Even though a majority of Russians support reducing emissions, only 14% identified climate change as the main environmental issue facing the country, with far more concerned about water and air pollution.

Little meaningful action

However, experts stress that Russia’s belated awakening to climate as a political issue cannot be equated with meaningful action.

Under Russia’s 2060 net zero plan published at the start of October, emissions are set to continue rising until at least 2030, an allowance that has been criticized by environmentalists.

Few believe that Russia will deepen these commitments at COP26.

“Russia’s position on climate is still quite a cautious one,” said Irina Pominova, head of the climate and green energy department at the Center for Strategic Research, a think tank linked to the Russian government.

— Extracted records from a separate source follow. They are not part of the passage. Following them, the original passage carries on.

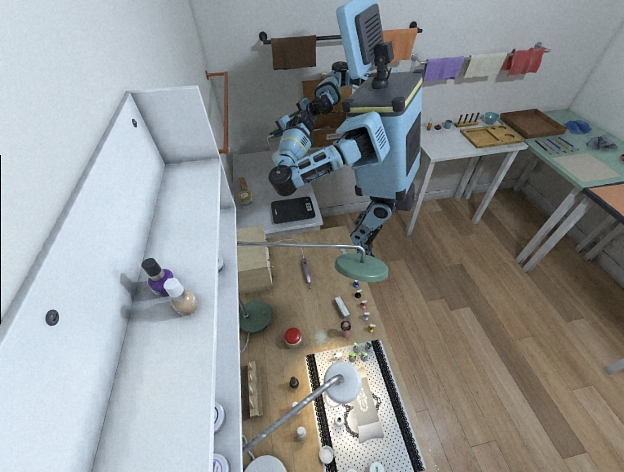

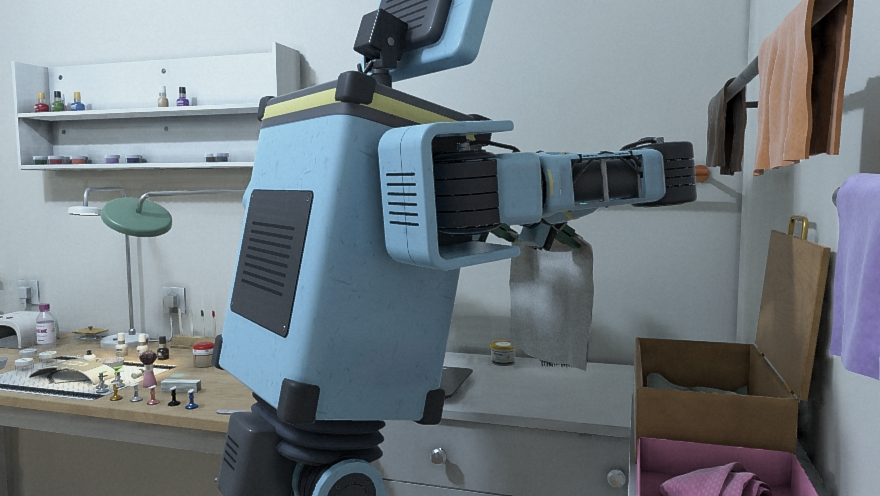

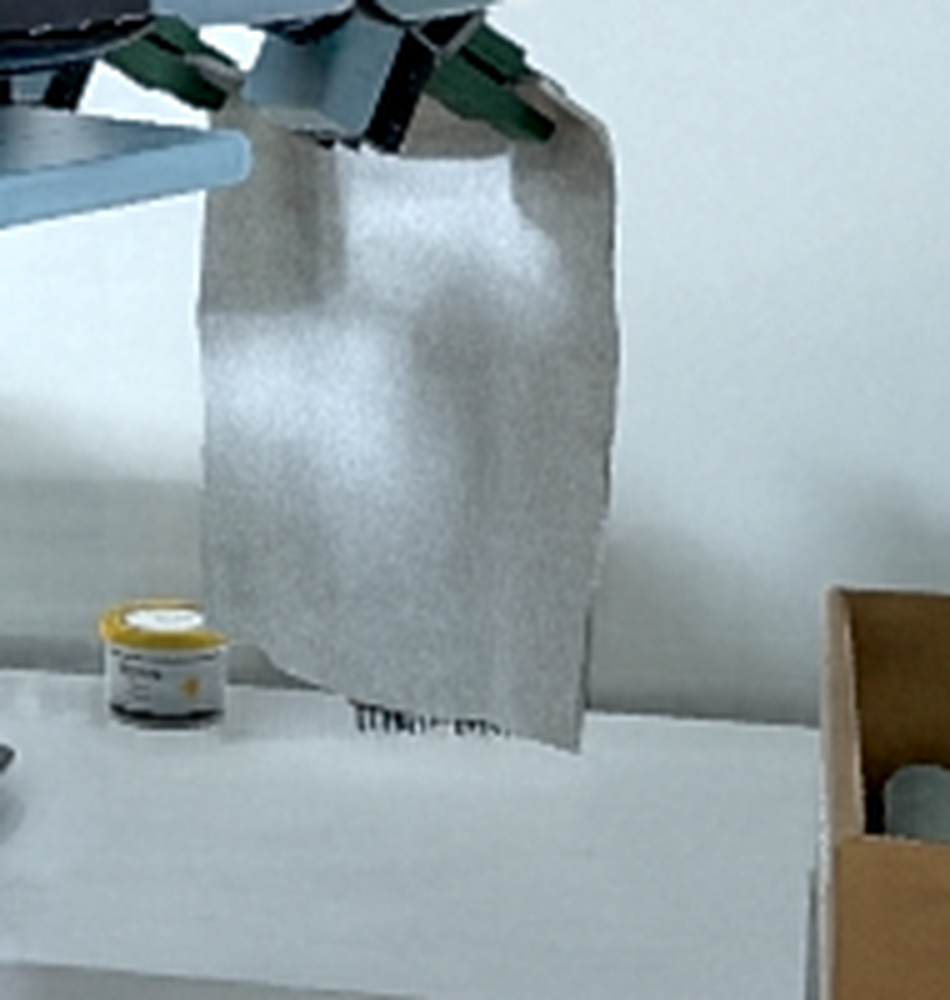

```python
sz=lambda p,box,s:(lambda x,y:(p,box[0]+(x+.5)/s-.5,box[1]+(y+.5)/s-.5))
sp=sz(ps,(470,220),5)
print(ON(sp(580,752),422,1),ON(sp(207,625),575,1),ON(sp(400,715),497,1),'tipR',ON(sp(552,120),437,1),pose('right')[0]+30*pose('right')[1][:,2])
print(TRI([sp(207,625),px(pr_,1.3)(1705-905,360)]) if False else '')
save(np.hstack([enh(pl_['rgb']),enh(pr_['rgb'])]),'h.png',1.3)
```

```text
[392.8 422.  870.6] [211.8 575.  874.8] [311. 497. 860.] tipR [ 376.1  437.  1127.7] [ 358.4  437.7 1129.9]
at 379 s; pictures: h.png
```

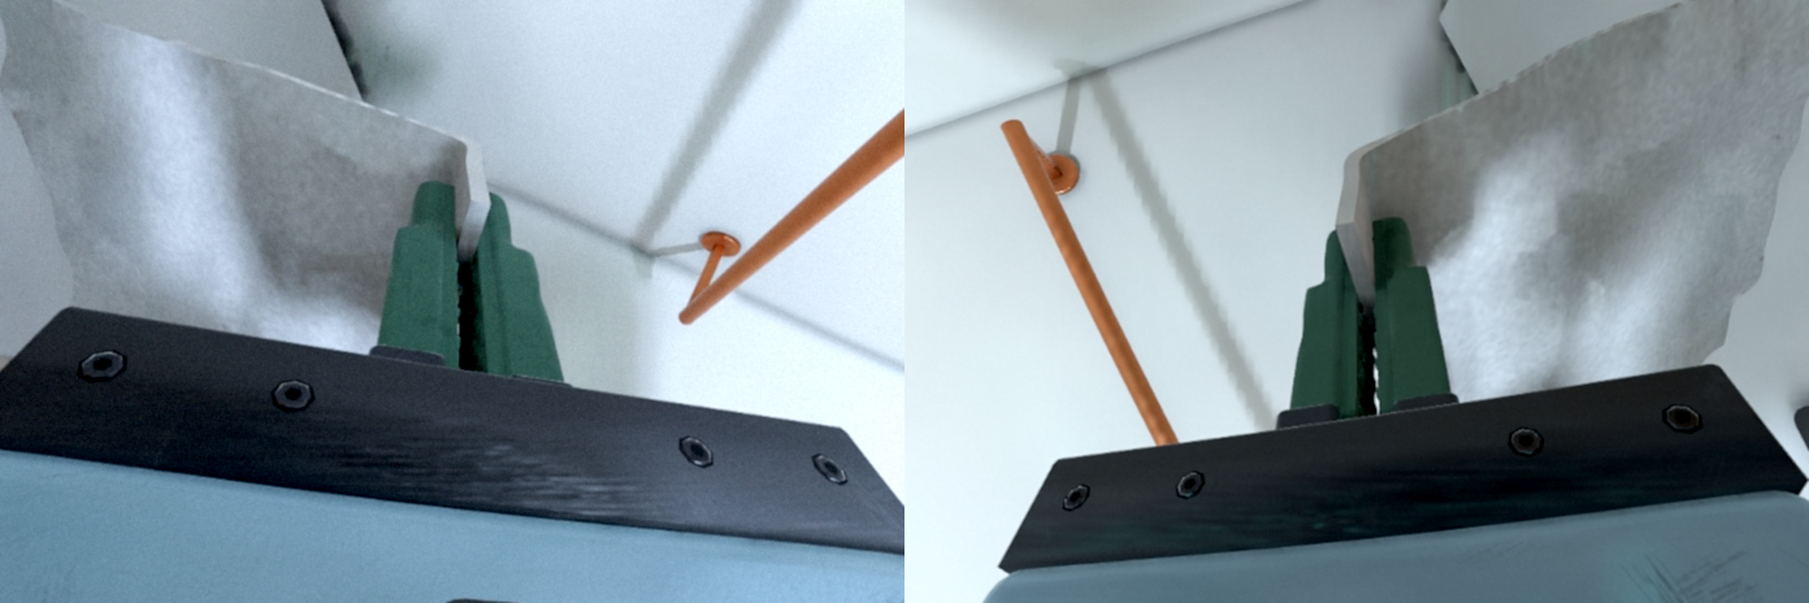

“A lot of progress has been made, but there are unlikely to be any new pledges made at Glasgow other than those already announced.”

Russia’s current plans also assume large increases in carbon absorption by its forests, which have in recent years been devastated by record-breaking, climate change-induced fires that could see Russia’s woodland begin to emit more carbon than it absorbs.

The Moscow Times previously reported scientists’ fears that Russia’s forest carbon absorption statistics may be substantial overestimates, aimed at artificially minimizing the country’s overall environmental impact for political purposes.

In reality, say experts, an emissions policy based on increasing forest absorption would require massive investment in protecting and expanding Russia’s 800 million hectares of forest land, the most of any country. 

At present, such investment is largely absent. 

“As a nation, we’re still in the bargaining stage of accepting climate change,” said Greenpeace’s Yablokov. 

The chances of meaningful climate action from Russian business is still more remote, he added. 

Although a string of Russian commodities giants have been keen to exhibit their green credentials, supporting projects like renewable electricity for Norilsk, itself already one of the world’s most polluted cities, Yablokov said these projects amount to little more than PR-oriented “greenwashing,” rather than a wholesale reimagining of carbon-heavy business models.

For many Russian environmentalists, this reluctance to grapple with the realities of decarbonizing the largest country in the world means the political progress of recent months will not necessarily bear fruit in terms of climate policy.

“A genuine net zero for Russia is possible, but it’s fantastically difficult,” said the WWF’s Kokorin.

“At this point, it really remains a dream.”